Le jeune batelier ne répondit que par un mouvement de tête. On allait s’engager entre les îles du Désert et de l’Orfraie ; c’était là que la question devait se décider. Ses yeux restèrent fixés sur la charreyonne, qui marchait toujours en ayant, à une distance que ses mariniers maintenaient à force de courage, et son patron à force d’habileté, mais qui permettait d’entendre les paroles et de distinguer jusqu’à l’expression des visages.

On allait atteindre la première pointe, quand maître Jacques parut près de son fils. Il avait perdu une partie de cette lividité que l’ivresse lui donnait la veille, et dans son œil brillait on vague reflet d’intelligence. Il regarda quelques instans la barque qui descendait lentement le courant, puis les eaux grossies bouillonnant sur les grèves et les saules étincelant de givre. Une légère rougeur monta à ses joues ; ses narines se gonflèrent comme s’il eut voulu aspirer l’air de la Loire.

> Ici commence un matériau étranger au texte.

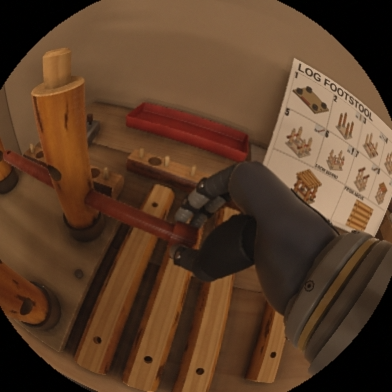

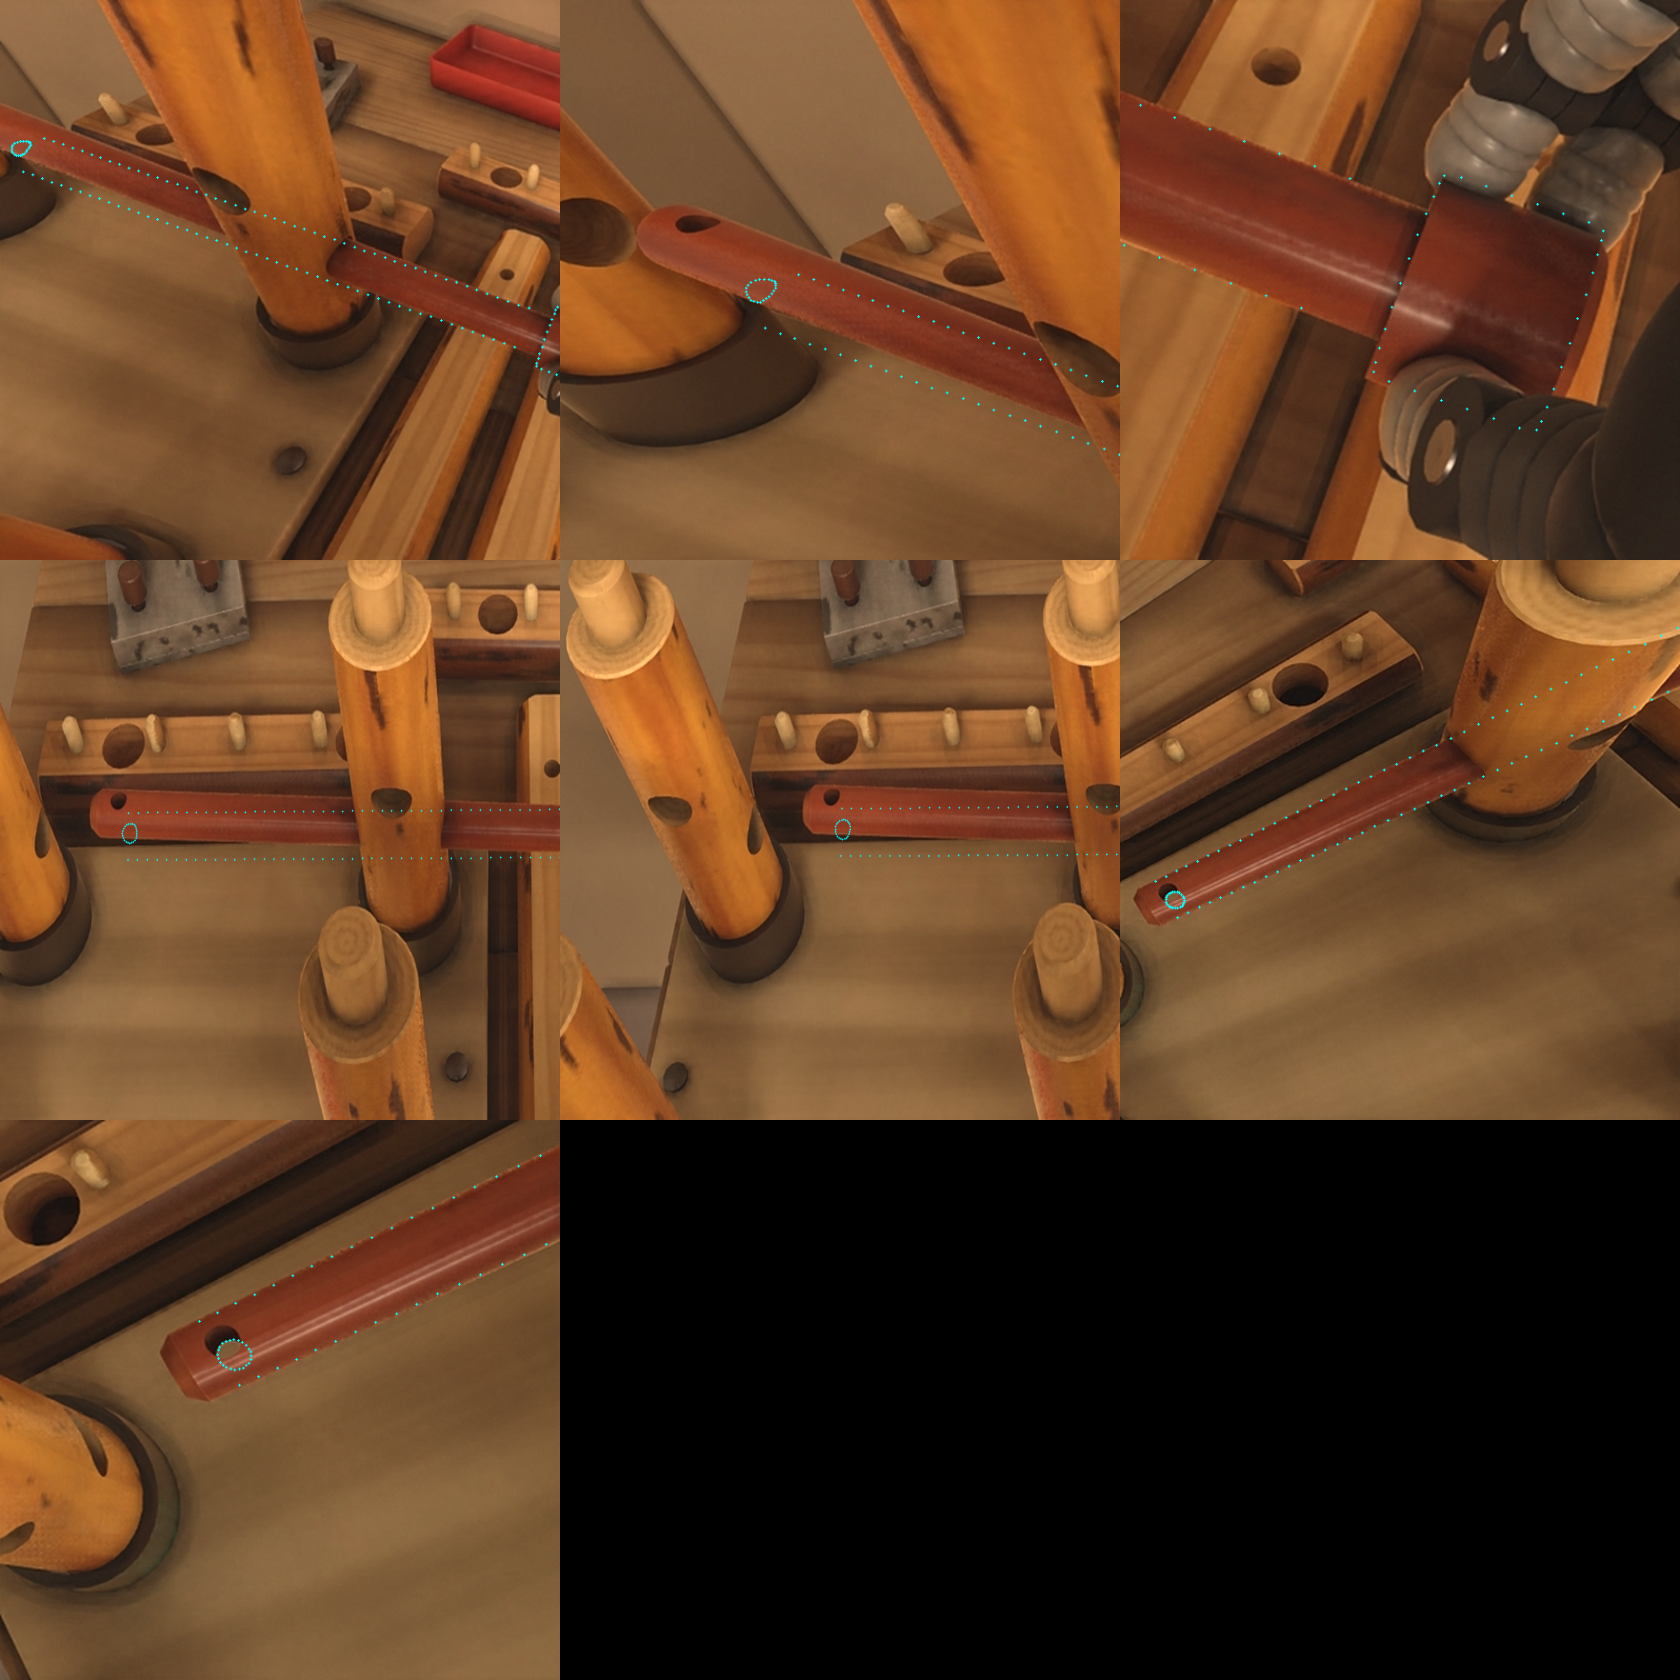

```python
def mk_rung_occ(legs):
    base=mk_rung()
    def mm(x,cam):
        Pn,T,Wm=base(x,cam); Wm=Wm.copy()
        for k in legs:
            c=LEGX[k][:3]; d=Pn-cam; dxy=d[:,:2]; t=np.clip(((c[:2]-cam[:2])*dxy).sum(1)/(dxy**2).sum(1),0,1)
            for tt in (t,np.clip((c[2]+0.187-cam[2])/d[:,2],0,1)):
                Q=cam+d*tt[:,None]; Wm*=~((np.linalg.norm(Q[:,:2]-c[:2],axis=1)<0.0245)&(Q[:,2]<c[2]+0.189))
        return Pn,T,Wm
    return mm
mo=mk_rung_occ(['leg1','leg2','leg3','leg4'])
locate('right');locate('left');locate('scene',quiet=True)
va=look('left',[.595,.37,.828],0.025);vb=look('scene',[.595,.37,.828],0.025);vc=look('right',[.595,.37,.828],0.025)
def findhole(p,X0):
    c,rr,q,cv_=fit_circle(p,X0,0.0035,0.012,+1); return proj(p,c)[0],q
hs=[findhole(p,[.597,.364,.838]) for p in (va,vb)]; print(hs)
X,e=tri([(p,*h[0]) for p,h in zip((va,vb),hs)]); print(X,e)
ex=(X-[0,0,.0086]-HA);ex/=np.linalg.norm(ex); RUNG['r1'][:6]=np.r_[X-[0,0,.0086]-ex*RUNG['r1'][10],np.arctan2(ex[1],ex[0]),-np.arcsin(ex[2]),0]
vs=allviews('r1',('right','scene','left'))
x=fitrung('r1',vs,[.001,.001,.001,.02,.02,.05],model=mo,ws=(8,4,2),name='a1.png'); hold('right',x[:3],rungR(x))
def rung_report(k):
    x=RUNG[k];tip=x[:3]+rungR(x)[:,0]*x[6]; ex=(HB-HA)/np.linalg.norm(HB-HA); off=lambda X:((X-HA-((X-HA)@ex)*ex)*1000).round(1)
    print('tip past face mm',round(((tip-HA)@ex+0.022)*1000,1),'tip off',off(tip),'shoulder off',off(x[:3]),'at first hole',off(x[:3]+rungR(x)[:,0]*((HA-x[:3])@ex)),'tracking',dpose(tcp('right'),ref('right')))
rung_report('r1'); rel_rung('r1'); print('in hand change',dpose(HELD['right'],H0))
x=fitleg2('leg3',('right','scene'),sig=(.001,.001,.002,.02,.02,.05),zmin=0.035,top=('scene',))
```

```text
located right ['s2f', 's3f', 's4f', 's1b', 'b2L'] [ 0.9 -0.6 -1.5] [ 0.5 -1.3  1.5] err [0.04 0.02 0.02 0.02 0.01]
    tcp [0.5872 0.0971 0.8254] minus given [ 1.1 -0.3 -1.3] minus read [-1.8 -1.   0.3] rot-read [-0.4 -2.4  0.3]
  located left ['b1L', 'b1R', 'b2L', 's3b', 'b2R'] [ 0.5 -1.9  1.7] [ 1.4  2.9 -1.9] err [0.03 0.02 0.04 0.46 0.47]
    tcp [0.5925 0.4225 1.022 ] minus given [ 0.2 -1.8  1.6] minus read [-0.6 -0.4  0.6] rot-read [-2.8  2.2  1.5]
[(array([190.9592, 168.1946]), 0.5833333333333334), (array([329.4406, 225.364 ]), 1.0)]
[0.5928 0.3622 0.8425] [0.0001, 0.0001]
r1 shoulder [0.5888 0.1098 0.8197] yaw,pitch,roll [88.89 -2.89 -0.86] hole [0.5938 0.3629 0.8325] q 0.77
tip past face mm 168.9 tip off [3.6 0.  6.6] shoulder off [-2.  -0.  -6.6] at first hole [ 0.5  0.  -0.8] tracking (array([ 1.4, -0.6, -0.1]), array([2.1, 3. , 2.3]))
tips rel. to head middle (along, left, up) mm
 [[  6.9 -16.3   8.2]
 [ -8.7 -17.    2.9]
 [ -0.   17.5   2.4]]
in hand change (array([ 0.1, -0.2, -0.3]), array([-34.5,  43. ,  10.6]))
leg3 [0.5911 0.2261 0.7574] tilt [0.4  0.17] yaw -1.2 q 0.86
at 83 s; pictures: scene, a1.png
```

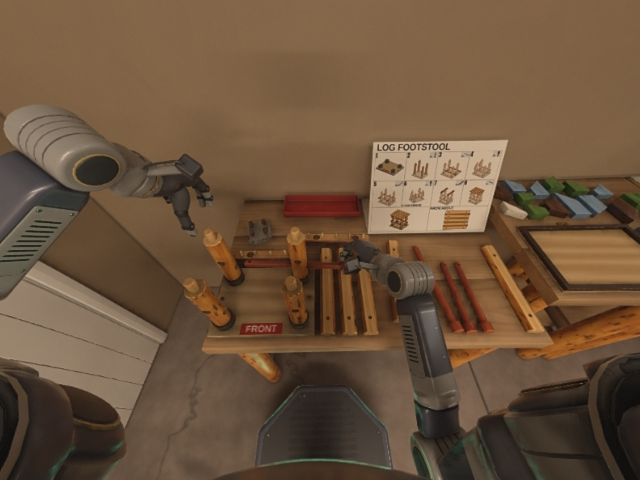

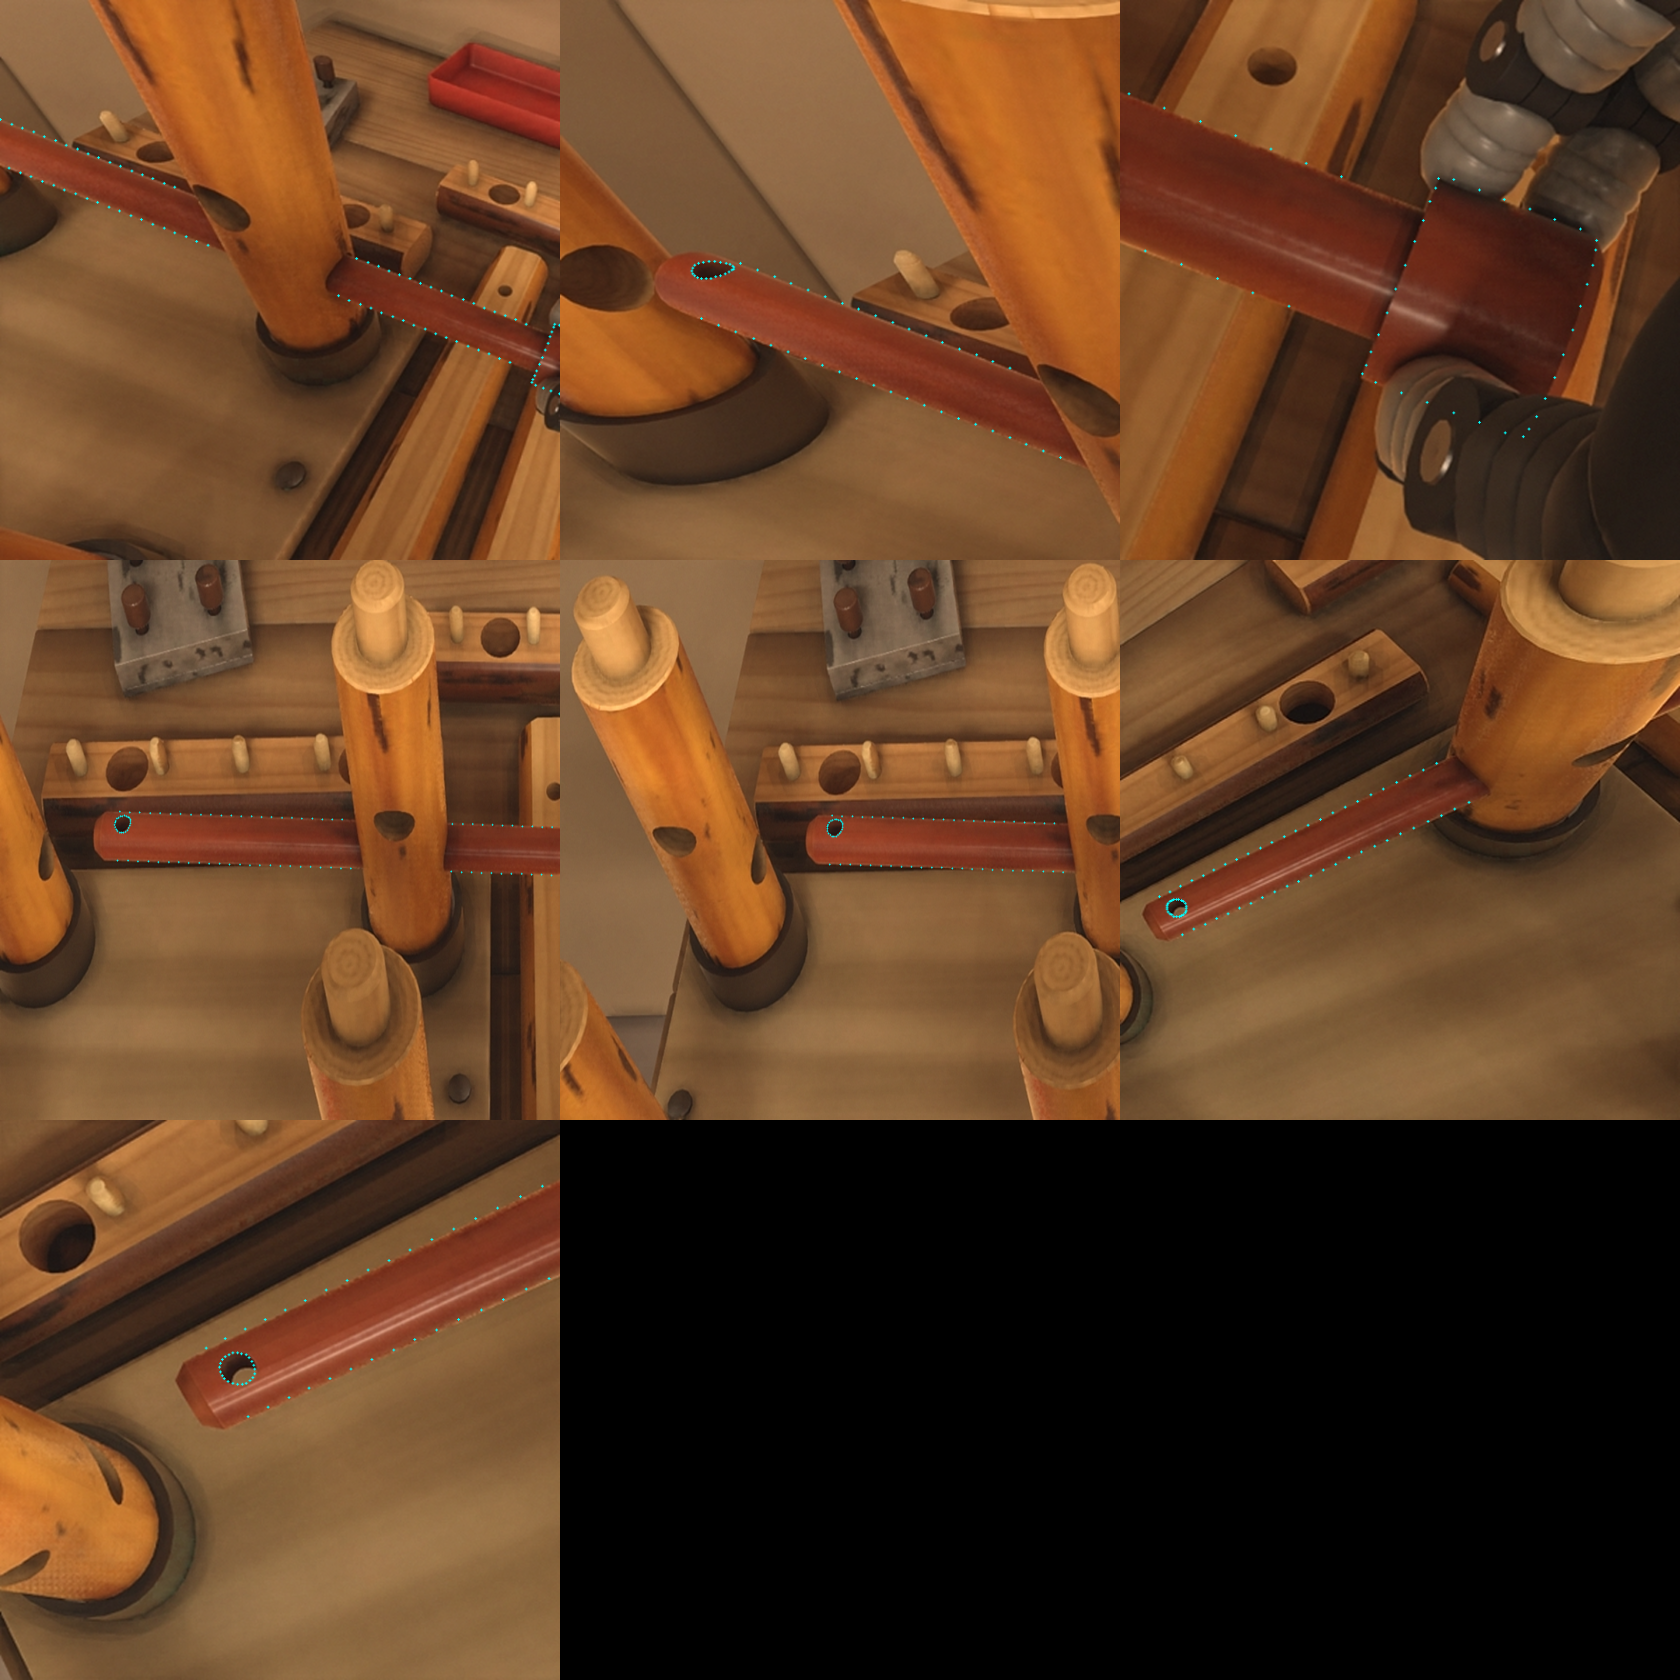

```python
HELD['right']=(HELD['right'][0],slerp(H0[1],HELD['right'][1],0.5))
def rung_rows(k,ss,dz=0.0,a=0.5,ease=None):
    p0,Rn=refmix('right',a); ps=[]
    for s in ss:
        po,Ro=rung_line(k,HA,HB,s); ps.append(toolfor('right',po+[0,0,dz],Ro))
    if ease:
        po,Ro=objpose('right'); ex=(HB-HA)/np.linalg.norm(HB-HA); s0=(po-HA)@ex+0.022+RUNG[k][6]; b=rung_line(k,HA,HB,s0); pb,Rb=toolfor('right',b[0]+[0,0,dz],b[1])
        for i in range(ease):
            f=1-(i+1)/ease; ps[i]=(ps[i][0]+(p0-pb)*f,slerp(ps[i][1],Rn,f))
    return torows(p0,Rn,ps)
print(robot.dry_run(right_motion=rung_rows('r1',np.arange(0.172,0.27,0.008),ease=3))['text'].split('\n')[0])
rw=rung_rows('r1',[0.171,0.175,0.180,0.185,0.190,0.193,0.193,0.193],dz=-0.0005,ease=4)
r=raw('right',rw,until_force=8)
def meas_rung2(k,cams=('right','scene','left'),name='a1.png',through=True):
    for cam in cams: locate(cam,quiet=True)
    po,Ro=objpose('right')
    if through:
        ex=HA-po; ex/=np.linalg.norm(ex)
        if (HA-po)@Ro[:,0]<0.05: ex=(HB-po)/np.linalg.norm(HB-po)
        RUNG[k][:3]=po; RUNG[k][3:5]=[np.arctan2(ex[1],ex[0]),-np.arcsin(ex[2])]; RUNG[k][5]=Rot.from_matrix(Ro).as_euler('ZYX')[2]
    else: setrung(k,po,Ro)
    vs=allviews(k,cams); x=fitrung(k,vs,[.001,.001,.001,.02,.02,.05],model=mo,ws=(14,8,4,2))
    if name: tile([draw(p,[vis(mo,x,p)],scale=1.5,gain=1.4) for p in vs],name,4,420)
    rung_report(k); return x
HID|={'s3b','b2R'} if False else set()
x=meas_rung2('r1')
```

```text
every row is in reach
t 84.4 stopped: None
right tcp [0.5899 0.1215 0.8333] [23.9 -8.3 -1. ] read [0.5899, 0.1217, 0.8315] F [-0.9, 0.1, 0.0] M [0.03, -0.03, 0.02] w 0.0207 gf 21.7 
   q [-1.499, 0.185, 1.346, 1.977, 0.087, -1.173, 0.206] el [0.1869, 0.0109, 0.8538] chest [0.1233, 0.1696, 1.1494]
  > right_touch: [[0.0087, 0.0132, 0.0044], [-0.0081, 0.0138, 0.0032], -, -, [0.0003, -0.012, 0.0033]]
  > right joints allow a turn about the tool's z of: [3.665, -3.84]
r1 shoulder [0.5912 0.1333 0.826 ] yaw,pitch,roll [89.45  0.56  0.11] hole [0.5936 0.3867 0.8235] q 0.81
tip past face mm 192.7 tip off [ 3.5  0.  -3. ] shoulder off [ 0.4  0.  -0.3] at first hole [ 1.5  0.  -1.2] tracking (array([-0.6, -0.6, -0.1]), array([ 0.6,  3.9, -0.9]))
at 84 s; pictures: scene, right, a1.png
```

— Je reconnais l’endroit, murmura-t-il ; j’ai passé ici voilà trente ans… Je conduisais un grand bateau… je n’avais que vingt-cinq ans ;… mais alors l’eau était plus belle, et tes oiseaux chantaient dans les arbres.

— Maître Jacques a donc été patron sur Loire ? demanda un des mariniers.

— Oui, répliqua le vieillard avec une tristesse pensive ; c’étaient les bonnes années… Ni glaces ni graviers ne pouvaient m’arrêter… Mon bateau m’obéissait comme l’âne obéit à la meunière.

Le marinier haussa les épaules en ricanant.

— Eh bien ! voyez le changement, dit-il ; à cette heure m’est avisa maître Jacques, que vous seriez moins embarrassé de conduire un âne qu’une barque.

Jacques releva la tête ; une flamme s’alluma dans ses yeux.

— Qui t’a dit cela ? s’écria-t-il. Ah ! tu crois que j’ai oublié le métier ? Par mon ame ! nous allons voir. Tiens ma carmagnole, et toi, André, pousse de fond, c’est moi qui gouverne.

Il avait ôté sa veste, et mit la main sur la barre de la pale ; mais son fils ne parut point disposé à la céder.

— Laissez, laissez, mon père, dit-il le regard fixé sur le courant ; la passe est malaisée, et il faut avoir la vue claire.